旅の記憶と、映画『ひつじ探偵団』
「どうしよう」
「あのサイズはやばいかも」
「ゲームのラスボス的シルエットだよね」
冗談めかした会話で内心の不安をごまかしながら、私たち女性4人は足を止めていた。ずいぶん昔だが、ニュージーランド北島の、小さな田舎町でのこと。
レストランでの食事を終え、歩いて20分ほどの宿へ戻る途中だった。街灯もろくにない夜道、10数メートルほど先に見えた、1頭のやたらと大きな羊のシルエット。放し飼いなのか、はぐれたのか、狭い道の真ん中で、デーンと微動だにせず立ちはだかっている。宿に戻るには、あの真横をすり抜けるしかない。相手はベジタリアンなのだから、襲われる心配はないはず。でも体当たりされたり、蹴られたりしたら…。普段ペット以外の動物と接する機会のない私たちは、想像をたくましくしていた。
その膠着状態を破ったのが、どこからともなく現れたご機嫌なゴールデンレトリーバーだった。犬は羊を遊びに誘うかのようにじゃれついて走り回って、羊も犬を追うようにして、揃って去って行った。
私たちはホッとしつつ、また羊が戻って来ないうちにと、急いで宿に帰った。宿に着いて、緊張が解けたためか4人とも笑い出した。
暗い夜道で唐突に出会うのは避けたいけれど、基本的に羊には穏やかで優しいイメージを抱いている。友人に勧められて観た『ひつじ探偵団』に出てくるのも、そんな気のいい愛すべきひつじ達だ。私はコメディはあまり観ないので、友人に勧められたときも「う~ん」という感じだった。可愛さが売りの動物コメディかと思いきや、観始めたらいつの間にか、しっかりと物語に引き込まれてしまっていた。
舞台はイギリスの田舎町。ひつじ飼いのジョージは、毎晩、愛するひつじたちに探偵小説を読み聞かせている。ひつじ達が物語を理解し、その時間を心待ちにしていることなど知る由もないまま。ある日、そのやさしいジョージが死体で発見される。事故とは思えないひつじ達は、最も賢いひつじのリリーを中心に、犯人探しを始める、という物語。

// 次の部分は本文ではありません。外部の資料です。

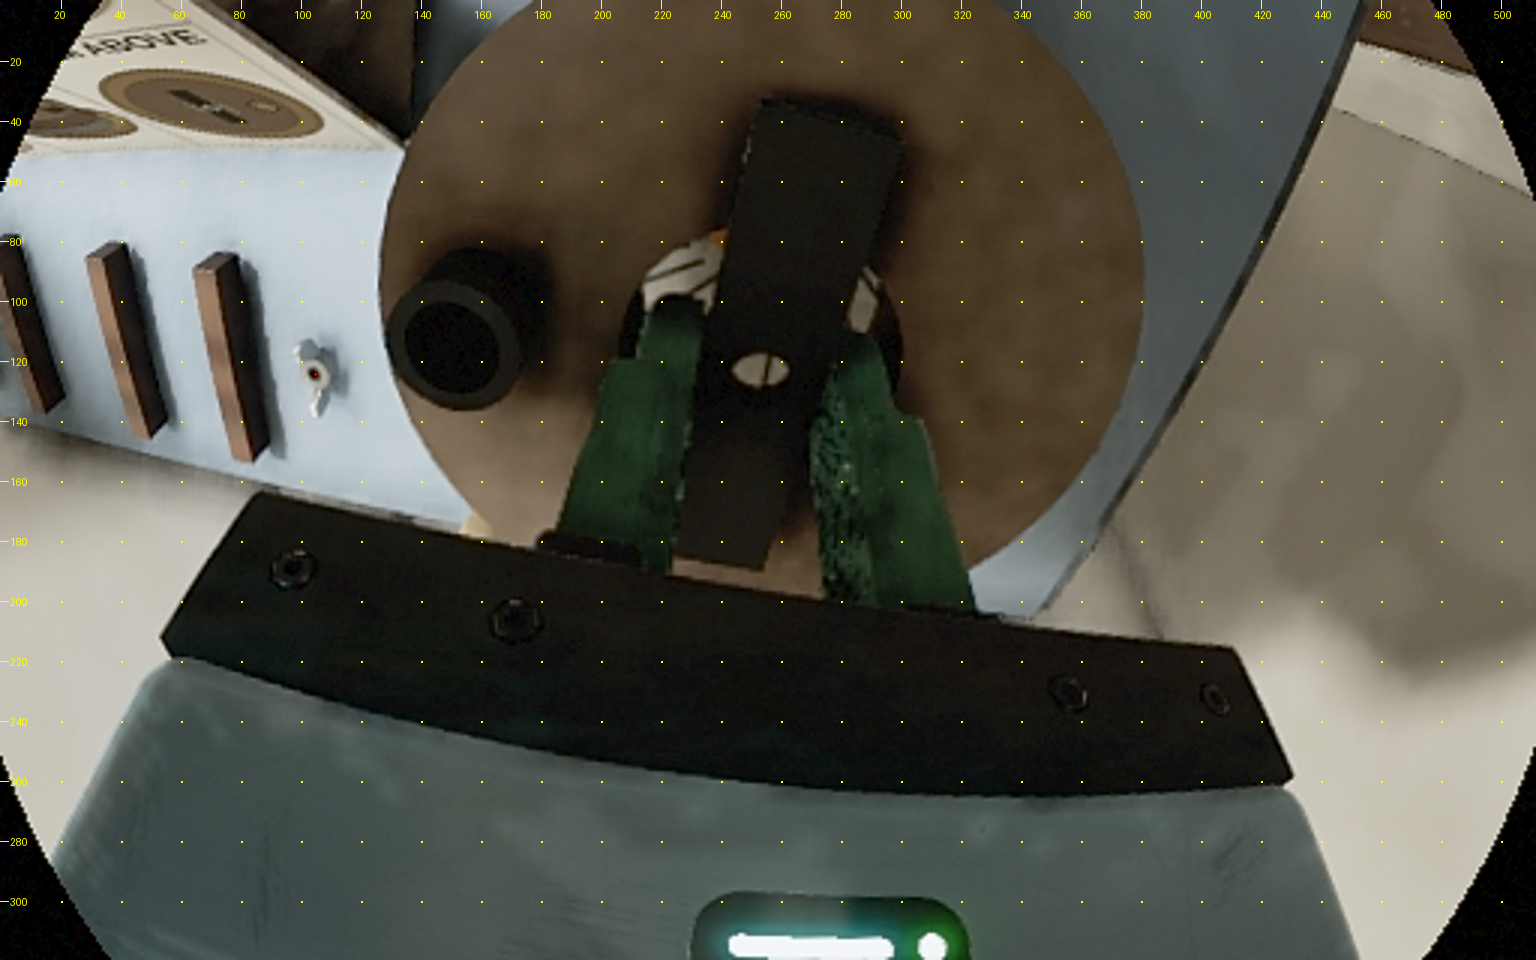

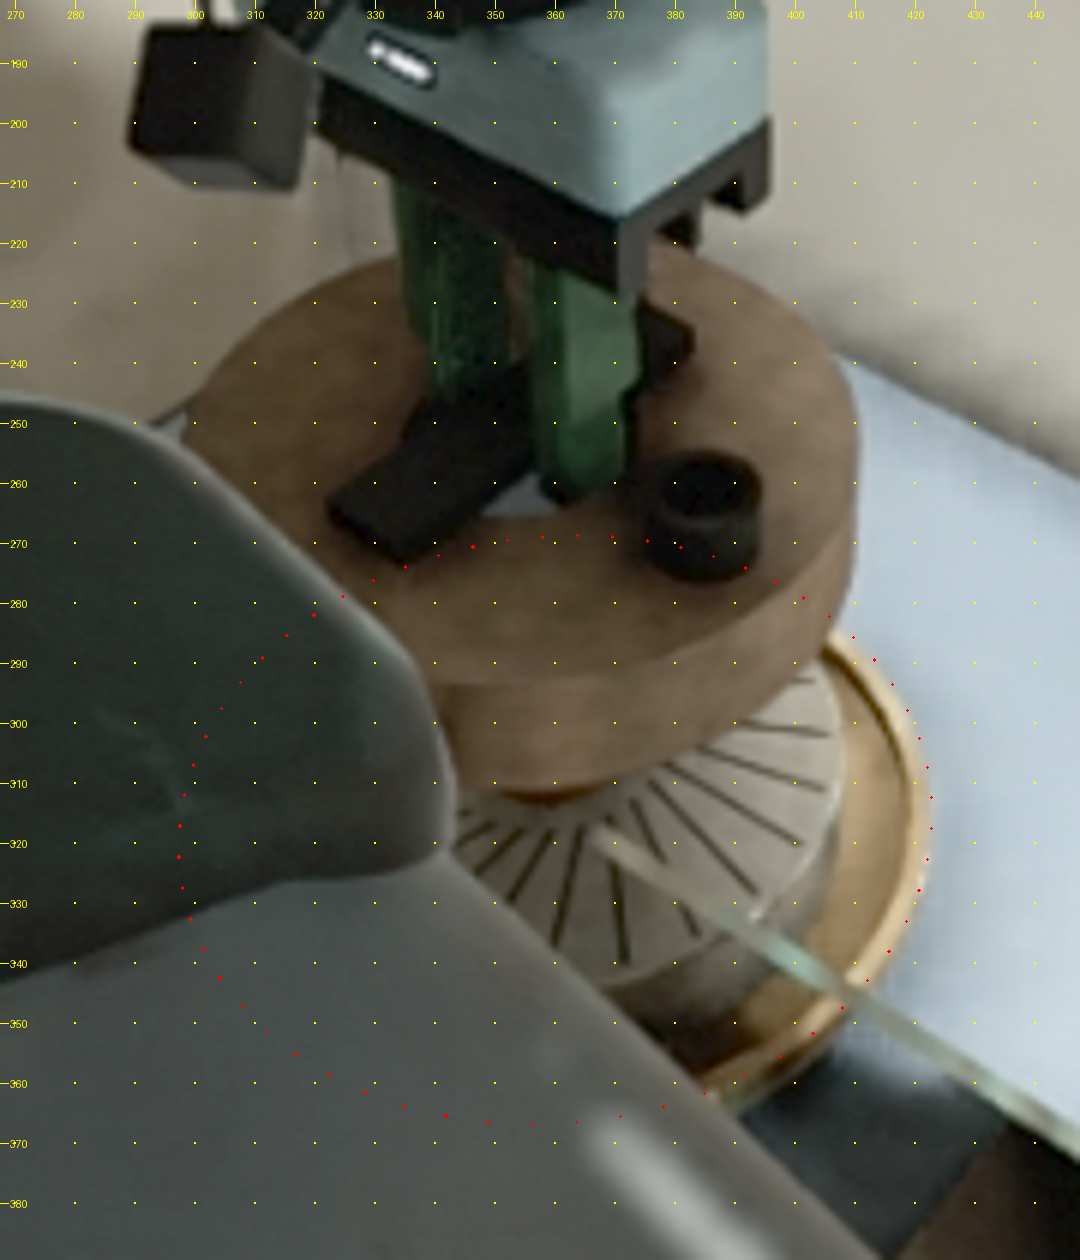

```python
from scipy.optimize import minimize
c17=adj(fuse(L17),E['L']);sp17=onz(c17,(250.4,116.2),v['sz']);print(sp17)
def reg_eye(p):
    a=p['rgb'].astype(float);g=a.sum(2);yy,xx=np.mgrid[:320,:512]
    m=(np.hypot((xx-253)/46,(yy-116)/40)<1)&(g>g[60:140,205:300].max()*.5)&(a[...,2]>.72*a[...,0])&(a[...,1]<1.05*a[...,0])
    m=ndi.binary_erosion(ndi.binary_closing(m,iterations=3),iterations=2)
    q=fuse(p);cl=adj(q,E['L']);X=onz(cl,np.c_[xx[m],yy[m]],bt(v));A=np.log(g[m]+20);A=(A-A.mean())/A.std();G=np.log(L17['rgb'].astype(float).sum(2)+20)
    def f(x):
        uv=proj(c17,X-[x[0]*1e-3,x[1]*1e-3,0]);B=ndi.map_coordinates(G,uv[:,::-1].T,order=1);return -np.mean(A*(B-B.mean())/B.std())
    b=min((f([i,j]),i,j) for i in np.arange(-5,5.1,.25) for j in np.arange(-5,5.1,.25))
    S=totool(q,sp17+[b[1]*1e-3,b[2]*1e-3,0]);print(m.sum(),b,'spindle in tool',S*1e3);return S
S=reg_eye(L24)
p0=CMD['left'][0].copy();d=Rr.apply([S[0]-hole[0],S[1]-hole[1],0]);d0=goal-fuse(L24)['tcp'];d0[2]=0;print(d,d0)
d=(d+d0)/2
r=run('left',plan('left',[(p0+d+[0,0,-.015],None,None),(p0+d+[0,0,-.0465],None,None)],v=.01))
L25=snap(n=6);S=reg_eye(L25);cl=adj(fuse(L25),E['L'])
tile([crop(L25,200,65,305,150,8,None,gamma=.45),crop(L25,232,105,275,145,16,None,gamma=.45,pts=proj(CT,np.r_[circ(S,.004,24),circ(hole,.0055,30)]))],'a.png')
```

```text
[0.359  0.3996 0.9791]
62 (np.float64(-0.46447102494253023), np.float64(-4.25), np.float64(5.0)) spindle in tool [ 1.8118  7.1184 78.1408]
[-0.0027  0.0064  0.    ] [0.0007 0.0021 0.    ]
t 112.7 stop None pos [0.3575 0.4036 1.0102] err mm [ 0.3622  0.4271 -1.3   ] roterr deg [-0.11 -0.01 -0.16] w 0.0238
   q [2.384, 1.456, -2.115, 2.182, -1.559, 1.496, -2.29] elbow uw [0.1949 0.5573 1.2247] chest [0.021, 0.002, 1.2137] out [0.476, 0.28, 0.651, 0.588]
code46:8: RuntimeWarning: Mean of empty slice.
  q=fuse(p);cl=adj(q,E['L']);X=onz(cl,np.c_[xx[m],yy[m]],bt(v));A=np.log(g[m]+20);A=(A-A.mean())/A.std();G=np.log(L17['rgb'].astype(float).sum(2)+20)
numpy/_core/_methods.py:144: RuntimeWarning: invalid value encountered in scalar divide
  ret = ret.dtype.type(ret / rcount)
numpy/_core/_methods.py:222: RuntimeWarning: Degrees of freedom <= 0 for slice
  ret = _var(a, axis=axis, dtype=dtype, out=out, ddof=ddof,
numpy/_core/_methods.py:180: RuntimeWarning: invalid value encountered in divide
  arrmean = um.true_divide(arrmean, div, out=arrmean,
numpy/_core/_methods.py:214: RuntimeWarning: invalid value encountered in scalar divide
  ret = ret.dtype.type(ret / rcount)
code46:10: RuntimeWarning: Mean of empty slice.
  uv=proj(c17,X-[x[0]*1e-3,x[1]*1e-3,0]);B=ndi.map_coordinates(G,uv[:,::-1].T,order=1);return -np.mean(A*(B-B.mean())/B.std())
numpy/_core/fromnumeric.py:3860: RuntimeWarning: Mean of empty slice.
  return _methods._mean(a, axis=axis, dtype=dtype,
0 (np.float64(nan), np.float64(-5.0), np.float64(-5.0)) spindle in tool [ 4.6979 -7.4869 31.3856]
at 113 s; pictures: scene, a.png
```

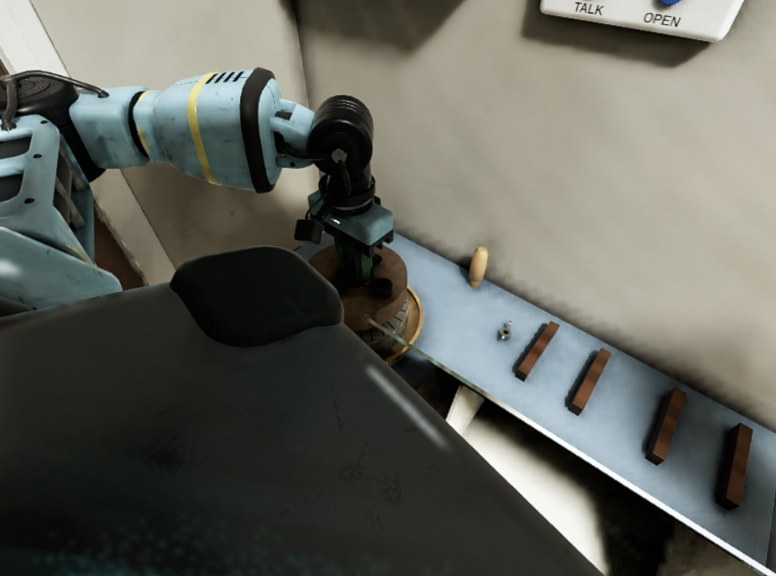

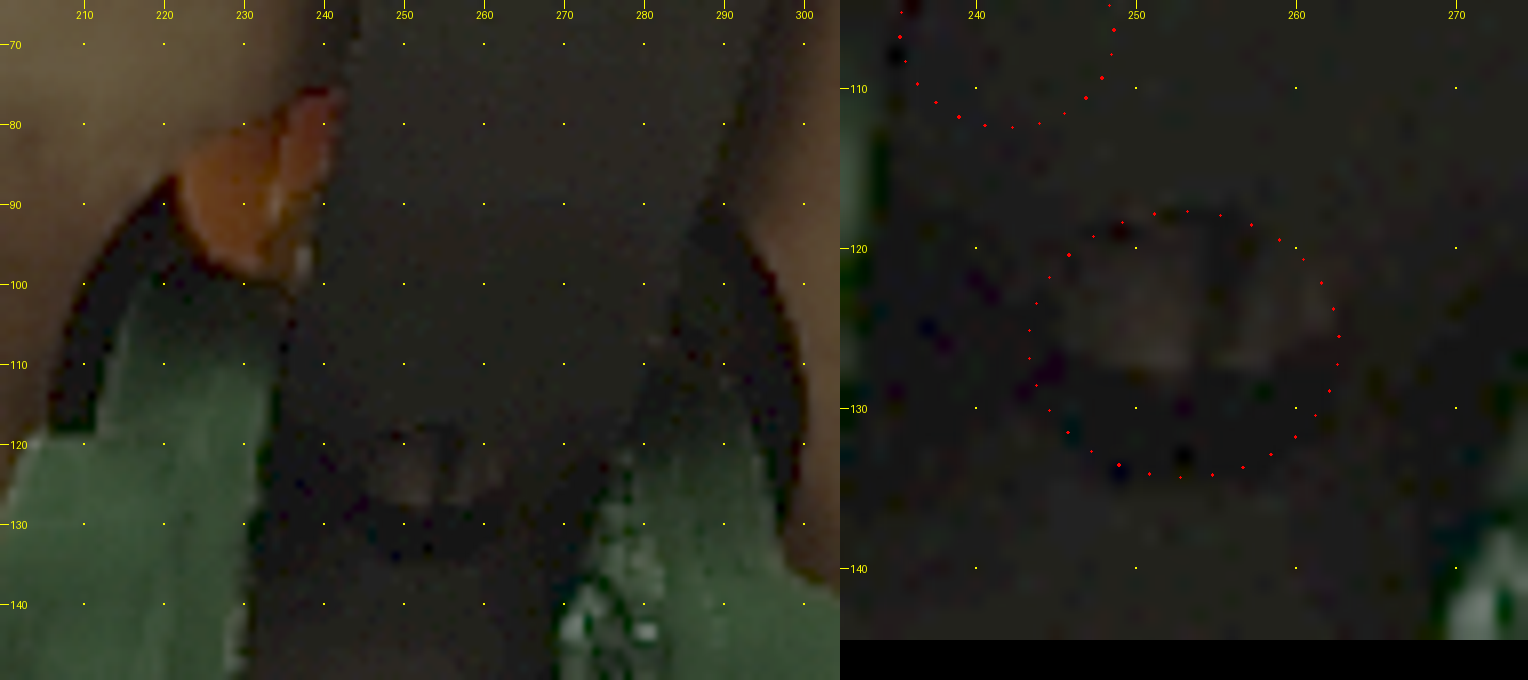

映画の中のひつじ達は、嫌な事を忘れる能力を持っている。「1,2,3」の合図で、悲しい事も辛い事もきれいさっぱり忘れて心の安定を保つのだ。けれど、抜群の記憶力を持つモップルだけは違う。彼は忘れることができず、全てを憶えている。
リリーに「あなたは独りでずっと抱えてたのね」と言われ、モップルは静かに答える。
「悪いことを全部覚えてる でも いいことも覚えてるよ 母さんの顔を覚えてる 僕を愛してくれた昔の仲間も」
忘れてしまったほうが、都合の良いことだってあるし、楽になれることもあるものだ。
けれど、何もかもを忘れてしまったら、なかった事にしてしまったら。モップルの言うところの、「臆病なひつじ」のままかもしれない。歴史修正という言葉が思い浮かんでしまったけれど、失敗も痛みもそのすべてが自分や社会の歴史だ。
ジョージを演じるヒュー・ジャックマンの、ひつじ達に深い愛情を注ぐ静かで温かな存在感も素晴らしい。一番賢いひつじ、リリーの名前の由来を知ったとき、物語はまた違った温度を感じさせてくれた。
ニュージーランドのあの夜道での出来事も、私にとって忘れられない旅の記憶だ。
「1、2、3」でリセットできない私たちは、モップルのようにすべてを抱えて生きていくしかない。
途中で思い悩んだり怖じ気付いたりして、立ち止まることがあっても、物語はこれからも静かに続いていく。